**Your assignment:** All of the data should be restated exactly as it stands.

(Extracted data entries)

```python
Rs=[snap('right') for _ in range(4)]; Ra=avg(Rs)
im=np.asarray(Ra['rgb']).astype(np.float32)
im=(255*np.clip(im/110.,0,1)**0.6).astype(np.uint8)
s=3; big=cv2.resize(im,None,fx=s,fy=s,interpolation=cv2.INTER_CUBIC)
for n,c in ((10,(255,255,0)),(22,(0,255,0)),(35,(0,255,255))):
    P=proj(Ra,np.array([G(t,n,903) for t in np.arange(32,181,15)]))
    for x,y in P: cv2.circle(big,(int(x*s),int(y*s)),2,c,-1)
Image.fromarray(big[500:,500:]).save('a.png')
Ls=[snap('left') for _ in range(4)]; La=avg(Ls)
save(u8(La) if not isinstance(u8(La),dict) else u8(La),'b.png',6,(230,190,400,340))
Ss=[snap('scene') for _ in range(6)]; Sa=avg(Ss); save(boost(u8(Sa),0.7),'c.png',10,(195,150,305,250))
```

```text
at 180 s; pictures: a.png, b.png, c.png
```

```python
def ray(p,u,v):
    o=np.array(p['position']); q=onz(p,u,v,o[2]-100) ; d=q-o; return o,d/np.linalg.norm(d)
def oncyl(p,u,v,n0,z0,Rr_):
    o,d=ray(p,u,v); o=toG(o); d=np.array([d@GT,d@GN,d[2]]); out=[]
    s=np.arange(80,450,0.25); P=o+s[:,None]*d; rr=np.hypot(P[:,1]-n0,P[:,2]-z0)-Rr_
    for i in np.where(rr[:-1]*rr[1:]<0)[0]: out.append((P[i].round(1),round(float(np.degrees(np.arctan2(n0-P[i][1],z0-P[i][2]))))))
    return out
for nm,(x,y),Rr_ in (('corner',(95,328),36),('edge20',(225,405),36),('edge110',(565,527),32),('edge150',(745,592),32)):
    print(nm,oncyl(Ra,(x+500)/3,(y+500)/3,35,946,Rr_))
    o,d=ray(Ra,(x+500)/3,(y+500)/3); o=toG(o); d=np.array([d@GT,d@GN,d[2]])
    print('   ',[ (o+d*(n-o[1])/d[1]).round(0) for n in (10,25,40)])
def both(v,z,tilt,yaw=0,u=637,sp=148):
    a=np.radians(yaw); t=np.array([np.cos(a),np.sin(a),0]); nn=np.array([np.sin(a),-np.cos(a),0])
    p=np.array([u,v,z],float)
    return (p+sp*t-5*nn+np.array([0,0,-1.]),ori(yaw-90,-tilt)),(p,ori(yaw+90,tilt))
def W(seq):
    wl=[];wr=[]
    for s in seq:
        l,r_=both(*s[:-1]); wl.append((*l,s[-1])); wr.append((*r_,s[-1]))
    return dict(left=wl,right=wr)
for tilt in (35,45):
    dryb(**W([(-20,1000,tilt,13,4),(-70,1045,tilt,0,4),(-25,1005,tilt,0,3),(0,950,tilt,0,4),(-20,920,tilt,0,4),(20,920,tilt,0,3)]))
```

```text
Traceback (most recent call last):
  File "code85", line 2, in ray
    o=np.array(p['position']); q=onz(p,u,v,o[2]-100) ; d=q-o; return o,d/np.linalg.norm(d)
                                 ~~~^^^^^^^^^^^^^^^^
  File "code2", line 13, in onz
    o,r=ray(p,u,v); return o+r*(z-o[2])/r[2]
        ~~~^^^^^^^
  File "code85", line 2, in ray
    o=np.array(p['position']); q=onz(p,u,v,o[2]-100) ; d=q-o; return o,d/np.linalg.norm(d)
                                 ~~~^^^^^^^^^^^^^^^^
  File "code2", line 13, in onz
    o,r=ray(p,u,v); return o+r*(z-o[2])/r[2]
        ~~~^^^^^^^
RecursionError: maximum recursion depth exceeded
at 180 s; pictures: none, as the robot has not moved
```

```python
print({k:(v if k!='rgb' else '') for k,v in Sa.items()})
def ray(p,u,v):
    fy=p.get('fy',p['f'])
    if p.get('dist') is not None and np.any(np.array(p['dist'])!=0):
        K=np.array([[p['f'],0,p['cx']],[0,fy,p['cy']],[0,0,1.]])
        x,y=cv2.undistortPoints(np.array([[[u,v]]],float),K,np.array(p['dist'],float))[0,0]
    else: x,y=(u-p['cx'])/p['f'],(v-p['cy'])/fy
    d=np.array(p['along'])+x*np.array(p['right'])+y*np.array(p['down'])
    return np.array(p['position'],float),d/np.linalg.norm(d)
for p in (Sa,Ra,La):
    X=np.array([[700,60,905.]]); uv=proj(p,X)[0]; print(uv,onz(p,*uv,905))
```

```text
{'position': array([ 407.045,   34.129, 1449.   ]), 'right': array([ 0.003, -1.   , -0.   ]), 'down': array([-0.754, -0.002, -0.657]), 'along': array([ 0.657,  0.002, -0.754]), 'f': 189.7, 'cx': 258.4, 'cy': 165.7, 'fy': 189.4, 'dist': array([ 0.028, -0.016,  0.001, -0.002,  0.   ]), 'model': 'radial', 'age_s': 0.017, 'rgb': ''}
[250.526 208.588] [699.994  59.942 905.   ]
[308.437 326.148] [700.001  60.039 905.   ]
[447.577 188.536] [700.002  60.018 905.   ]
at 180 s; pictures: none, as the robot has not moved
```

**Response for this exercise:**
```python
Rs=[snap('right') for _ in range(4)]; Ra=avg(Rs)
im=np.asarray(Ra['rgb']).astype(np.float32)
im=(255*np.clip(im/110.,0,1)**0.6).astype(np.uint8)
s=3; big=cv2.resize(im,None,fx=s,fy=s,interpolation=cv2.INTER_CUBIC)
for n,c in ((10,(255,255,0)),(22,(0,255,0)),(35,(0,255,255))):
    P=proj(Ra,np.array([G(t,n,903) for t in np.arange(32,181,15)]))
    for x,y in P: cv2.circle(big,(int(x*s),int(y*s)),2,c,-1)
Image.fromarray(big[500:,500:]).save('a.png')
Ls=[snap('left') for _ in range(4)]; La=avg(Ls)
save(u8(La) if not isinstance(u8(La),dict) else u8(La),'b.png',6,(230,190,400,340))
Ss=[snap('scene') for _ in range(6)]; Sa=avg(Ss); save(boost(u8(Sa),0.7),'c.png',10,(195,150,305,250))
```

```text
at 180 s; pictures: a.png, b.png, c.png
```

```python
def ray(p,u,v):
    o=np.array(p['position']); q=onz(p,u,v,o[2]-100) ; d=q-o; return o,d/np.linalg.norm(d)
def oncyl(p,u,v,n0,z0,Rr_):
    o,d=ray(p,u,v); o=toG(o); d=np.array([d@GT,d@GN,d[2]]); out=[]
    s=np.arange(80,450,0.25); P=o+s[:,None]*d; rr=np.hypot(P[:,1]-n0,P[:,2]-z0)-Rr_
    for i in np.where(rr[:-1]*rr[1:]<0)[0]: out.append((P[i].round(1),round(float(np.degrees(np.arctan2(n0-P[i][1],z0-P[i][2]))))))
    return out
for nm,(x,y),Rr_ in (('corner',(95,328),36),('edge20',(225,405),36),('edge110',(565,527),32),('edge150',(745,592),32)):
    print(nm,oncyl(Ra,(x+500)/3,(y+500)/3,35,946,Rr_))
    o,d=ray(Ra,(x+500)/3,(y+500)/3); o=toG(o); d=np.array([d@GT,d@GN,d[2]])
    print('   ',[ (o+d*(n-o[1])/d[1]).round(0) for n in (10,25,40)])
def both(v,z,tilt,yaw=0,u=637,sp=148):
    a=np.radians(yaw); t=np.array([np.cos(a),np.sin(a),0]); nn=np.array([np.sin(a),-np.cos(a),0])
    p=np.array([u,v,z],float)
    return (p+sp*t-5*nn+np.array([0,0,-1.]),ori(yaw-90,-tilt)),(p,ori(yaw+90,tilt))
def W(seq):
    wl=[];wr=[]
    for s in seq:
        l,r_=both(*s[:-1]); wl.append((*l,s[-1])); wr.append((*r_,s[-1]))
    return dict(left=wl,right=wr)
for tilt in (35,45):
    dryb(**W([(-20,1000,tilt,13,4),(-70,1045,tilt,0,4),(-25,1005,tilt,0,3),(0,950,tilt,0,4),(-20,920,tilt,0,4),(20,920,tilt,0,3)]))
```

```text
Traceback (most recent call last):
  File "code85", line 2, in ray
    o=np.array(p['position']); q=onz(p,u,v,o[2]-100) ; d=q-o; return o,d/np.linalg.norm(d)
                                 ~~~^^^^^^^^^^^^^^^^
  File "code2", line 13, in onz
    o,r=ray(p,u,v); return o+r*(z-o[2])/r[2]
        ~~~^^^^^^^
  File "code85", line 2, in ray
    o=np.array(p['position']); q=onz(p,u,v,o[2]-100) ; d=q-o; return o,d/np.linalg.norm(d)
                                 ~~~^^^^^^^^^^^^^^^^
  File "code2", line 13, in onz
    o,r=ray(p,u,v); return o+r*(z-o[2])/r[2]
        ~~~^^^^^^^
RecursionError: maximum recursion depth exceeded
at 180 s; pictures: none, as the robot has not moved
```

```python
print({k:(v if k!='rgb' else '') for k,v in Sa.items()})
def ray(p,u,v):
    fy=p.get('fy',p['f'])
    if p.get('dist') is not None and np.any(np.array(p['dist'])!=0):
        K=np.array([[p['f'],0,p['cx']],[0,fy,p['cy']],[0,0,1.]])
        x,y=cv2.undistortPoints(np.array([[[u,v]]],float),K,np.array(p['dist'],float))[0,0]
    else: x,y=(u-p['cx'])/p['f'],(v-p['cy'])/fy
    d=np.array(p['along'])+x*np.array(p['right'])+y*np.array(p['down'])
    return np.array(p['position'],float),d/np.linalg.norm(d)
for p in (Sa,Ra,La):
    X=np.array([[700,60,905.]]); uv=proj(p,X)[0]; print(uv,onz(p,*uv,905))
```

```text
{'position': array([ 407.045,   34.129, 1449.   ]), 'right': array([ 0.003, -1.   , -0.   ]), 'down': array([-0.754, -0.002, -0.657]), 'along': array([ 0.657,  0.002, -0.754]), 'f': 189.7, 'cx': 258.4, 'cy': 165.7, 'fy': 189.4, 'dist': array([ 0.028, -0.016,  0.001, -0.002,  0.   ]), 'model': 'radial', 'age_s': 0.017, 'rgb': ''}
[250.526 208.588] [699.994  59.942 905.   ]
[308.437 326.148] [700.001  60.039 905.   ]
[447.577 188.536] [700.002  60.018 905.   ]
at 180 s; pictures: none, as the robot has not moved
```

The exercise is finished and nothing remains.